Se abrieron las puertas de la escuela y los niños comenzaron a salir. La mayoría llevaban bolsas y paquetes además de las mochilas. Era el último día de escuela hasta septiembre. Oni Johnson era una negra fornida, de unos cuarenta años, la falda azul ajustada, con un chaleco amarillo fluorescente sobre la blusa blanca y un birrete azul en la cabeza. Esperaba junto al bordillo como un pastor que debe reunir al rebaño sin la ayuda de un perro. Pero los niños eran ovejas dóciles, sabían cómo comportarse, lo hacían cada día.

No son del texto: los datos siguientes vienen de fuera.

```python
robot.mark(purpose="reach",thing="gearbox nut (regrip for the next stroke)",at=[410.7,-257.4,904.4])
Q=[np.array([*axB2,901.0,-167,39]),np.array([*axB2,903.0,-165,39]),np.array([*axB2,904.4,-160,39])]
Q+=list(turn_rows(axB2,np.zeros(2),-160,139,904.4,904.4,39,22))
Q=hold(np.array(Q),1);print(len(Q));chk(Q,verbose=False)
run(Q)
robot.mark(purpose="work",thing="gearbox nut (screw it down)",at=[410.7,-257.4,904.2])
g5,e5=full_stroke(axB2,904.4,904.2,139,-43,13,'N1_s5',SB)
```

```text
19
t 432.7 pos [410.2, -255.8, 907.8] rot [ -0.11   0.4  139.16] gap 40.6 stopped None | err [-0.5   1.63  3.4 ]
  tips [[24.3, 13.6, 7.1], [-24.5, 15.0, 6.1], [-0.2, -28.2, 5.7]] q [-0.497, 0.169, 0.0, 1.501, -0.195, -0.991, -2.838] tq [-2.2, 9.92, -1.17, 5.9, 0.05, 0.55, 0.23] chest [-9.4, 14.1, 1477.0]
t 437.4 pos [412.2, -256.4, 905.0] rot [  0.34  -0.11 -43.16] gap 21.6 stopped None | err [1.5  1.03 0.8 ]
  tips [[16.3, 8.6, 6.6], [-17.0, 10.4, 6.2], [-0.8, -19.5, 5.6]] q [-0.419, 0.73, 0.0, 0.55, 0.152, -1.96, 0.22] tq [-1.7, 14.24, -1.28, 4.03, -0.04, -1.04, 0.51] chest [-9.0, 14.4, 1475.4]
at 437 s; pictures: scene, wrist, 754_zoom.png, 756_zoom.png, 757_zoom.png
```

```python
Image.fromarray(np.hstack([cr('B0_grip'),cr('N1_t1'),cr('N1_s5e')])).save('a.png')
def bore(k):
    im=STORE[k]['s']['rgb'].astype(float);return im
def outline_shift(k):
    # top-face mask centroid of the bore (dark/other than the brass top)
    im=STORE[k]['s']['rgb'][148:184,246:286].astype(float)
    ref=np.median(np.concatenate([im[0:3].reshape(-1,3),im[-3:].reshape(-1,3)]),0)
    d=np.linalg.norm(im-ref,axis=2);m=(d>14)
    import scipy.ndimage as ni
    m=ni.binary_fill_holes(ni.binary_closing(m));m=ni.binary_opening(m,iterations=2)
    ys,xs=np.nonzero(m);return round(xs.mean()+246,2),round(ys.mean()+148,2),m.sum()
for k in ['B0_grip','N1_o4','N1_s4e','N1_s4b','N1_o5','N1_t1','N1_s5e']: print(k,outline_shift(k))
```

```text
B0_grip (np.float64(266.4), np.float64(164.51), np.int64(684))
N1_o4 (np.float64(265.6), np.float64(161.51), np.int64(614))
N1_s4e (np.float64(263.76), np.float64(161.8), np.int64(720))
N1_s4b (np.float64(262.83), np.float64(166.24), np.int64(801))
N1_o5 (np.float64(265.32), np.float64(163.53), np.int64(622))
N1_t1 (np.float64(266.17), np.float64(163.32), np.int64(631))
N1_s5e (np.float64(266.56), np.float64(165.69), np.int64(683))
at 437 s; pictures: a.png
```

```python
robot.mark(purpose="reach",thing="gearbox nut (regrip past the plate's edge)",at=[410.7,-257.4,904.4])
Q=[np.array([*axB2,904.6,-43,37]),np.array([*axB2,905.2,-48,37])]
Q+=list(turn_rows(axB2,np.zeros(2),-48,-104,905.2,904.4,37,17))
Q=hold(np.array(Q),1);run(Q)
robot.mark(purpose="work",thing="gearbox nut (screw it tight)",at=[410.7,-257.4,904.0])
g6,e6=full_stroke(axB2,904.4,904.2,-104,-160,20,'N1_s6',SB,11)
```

La mujer miró a la derecha, a la izquierda, otra vez a la derecha, y después se situó en el centro de la calle, con la señal de stop en alto. Los niños la siguieron. Wexford vio a la hija menor de los Riding, la niña que había estado en el garden party con su hermano. Un poco más allá una niña de pelo negro con pendientes de oro subió a un coche conducido por una mujer que Wexford pensó que era Claudine Messaoud. Ahora veía gente negra por todas partes. Siempre era así. Vio a un niño de unos ocho o nueve años abrir la puerta del coche de los Epson pero no alcanzó a ver al conductor. La piel del niño no era negra sino un color café con leche claro y pelo rizado castaño. Sólo era negro porque la clasificación no admitía matices.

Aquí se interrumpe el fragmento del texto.